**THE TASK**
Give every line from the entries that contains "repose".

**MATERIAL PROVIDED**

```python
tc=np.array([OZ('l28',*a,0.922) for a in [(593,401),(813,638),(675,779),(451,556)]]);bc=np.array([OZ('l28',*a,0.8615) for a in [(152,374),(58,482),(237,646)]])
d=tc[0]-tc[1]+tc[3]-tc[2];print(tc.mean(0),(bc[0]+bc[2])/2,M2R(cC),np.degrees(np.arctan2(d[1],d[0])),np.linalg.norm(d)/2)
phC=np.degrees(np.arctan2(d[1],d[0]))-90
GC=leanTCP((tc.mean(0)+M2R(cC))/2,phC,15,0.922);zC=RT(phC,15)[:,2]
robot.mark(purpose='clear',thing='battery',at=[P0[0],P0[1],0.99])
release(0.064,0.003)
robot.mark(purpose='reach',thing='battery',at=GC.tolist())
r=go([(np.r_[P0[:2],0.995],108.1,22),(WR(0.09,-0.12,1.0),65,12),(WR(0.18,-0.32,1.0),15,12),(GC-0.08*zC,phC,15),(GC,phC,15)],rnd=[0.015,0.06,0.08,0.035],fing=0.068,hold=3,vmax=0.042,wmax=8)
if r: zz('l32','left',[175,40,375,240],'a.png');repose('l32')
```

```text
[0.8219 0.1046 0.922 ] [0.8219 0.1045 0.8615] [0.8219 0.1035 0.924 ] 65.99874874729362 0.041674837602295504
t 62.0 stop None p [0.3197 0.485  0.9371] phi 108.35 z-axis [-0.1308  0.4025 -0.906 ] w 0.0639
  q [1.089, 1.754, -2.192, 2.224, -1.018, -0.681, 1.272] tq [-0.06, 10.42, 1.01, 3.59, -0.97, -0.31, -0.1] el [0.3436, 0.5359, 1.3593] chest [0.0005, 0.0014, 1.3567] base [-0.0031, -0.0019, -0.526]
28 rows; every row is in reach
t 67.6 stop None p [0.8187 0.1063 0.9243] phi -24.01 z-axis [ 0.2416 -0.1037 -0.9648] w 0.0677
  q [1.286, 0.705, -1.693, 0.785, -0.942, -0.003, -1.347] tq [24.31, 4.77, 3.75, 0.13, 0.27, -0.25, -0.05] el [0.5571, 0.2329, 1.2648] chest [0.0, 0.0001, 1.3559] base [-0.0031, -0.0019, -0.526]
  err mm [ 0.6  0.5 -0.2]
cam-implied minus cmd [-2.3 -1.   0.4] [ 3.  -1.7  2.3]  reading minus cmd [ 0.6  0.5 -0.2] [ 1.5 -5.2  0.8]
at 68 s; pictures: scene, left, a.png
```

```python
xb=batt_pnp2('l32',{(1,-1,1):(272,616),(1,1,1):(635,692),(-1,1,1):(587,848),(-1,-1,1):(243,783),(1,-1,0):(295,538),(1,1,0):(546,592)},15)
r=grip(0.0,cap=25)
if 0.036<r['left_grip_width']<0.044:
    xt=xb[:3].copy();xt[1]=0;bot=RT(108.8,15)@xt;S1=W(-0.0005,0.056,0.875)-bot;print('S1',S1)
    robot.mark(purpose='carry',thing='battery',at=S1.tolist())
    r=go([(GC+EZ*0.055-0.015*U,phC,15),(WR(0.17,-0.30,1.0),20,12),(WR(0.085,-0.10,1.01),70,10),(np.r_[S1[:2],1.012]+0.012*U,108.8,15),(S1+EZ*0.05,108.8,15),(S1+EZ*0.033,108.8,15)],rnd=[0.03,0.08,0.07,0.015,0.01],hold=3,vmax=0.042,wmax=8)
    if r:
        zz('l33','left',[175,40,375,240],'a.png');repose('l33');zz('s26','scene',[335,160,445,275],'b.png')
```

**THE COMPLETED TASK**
if r: zz('l32','left',[175,40,375,240],'a.png');repose('l32')
        zz('l33','left',[175,40,375,240],'a.png');repose('l33');zz('s26','scene',[335,160,445,275],'b.png')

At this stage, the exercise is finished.